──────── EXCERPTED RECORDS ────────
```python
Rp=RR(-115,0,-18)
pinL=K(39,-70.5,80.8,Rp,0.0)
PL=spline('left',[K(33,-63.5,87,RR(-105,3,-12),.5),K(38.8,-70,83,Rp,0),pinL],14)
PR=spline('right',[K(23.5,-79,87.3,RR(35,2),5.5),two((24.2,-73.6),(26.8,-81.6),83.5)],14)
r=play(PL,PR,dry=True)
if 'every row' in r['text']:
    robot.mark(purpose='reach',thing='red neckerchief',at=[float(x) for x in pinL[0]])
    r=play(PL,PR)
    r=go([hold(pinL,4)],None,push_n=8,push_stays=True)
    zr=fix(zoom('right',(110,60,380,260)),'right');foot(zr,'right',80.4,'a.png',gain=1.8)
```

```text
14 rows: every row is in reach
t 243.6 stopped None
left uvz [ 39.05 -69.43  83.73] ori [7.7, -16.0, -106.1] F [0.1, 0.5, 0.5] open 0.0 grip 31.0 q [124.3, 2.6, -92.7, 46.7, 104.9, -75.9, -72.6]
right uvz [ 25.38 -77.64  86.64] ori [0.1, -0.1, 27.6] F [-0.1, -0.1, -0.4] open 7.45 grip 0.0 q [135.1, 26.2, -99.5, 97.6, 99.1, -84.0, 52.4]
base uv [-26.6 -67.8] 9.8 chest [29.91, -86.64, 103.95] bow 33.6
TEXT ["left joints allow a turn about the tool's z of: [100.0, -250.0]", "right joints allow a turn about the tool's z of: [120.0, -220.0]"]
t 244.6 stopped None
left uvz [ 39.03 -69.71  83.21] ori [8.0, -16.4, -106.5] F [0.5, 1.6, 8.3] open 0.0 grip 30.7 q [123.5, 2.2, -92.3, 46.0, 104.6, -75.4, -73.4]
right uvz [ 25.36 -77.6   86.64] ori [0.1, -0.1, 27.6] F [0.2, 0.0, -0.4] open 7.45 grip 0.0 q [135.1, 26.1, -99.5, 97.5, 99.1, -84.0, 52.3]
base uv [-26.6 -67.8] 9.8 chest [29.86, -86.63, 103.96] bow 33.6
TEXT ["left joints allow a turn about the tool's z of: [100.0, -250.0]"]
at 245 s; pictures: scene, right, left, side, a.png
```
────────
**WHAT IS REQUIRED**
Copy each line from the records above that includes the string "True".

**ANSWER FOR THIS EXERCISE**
r=play(PL,PR,dry=True)
    r=go([hold(pinL,4)],None,push_n=8,push_stays=True)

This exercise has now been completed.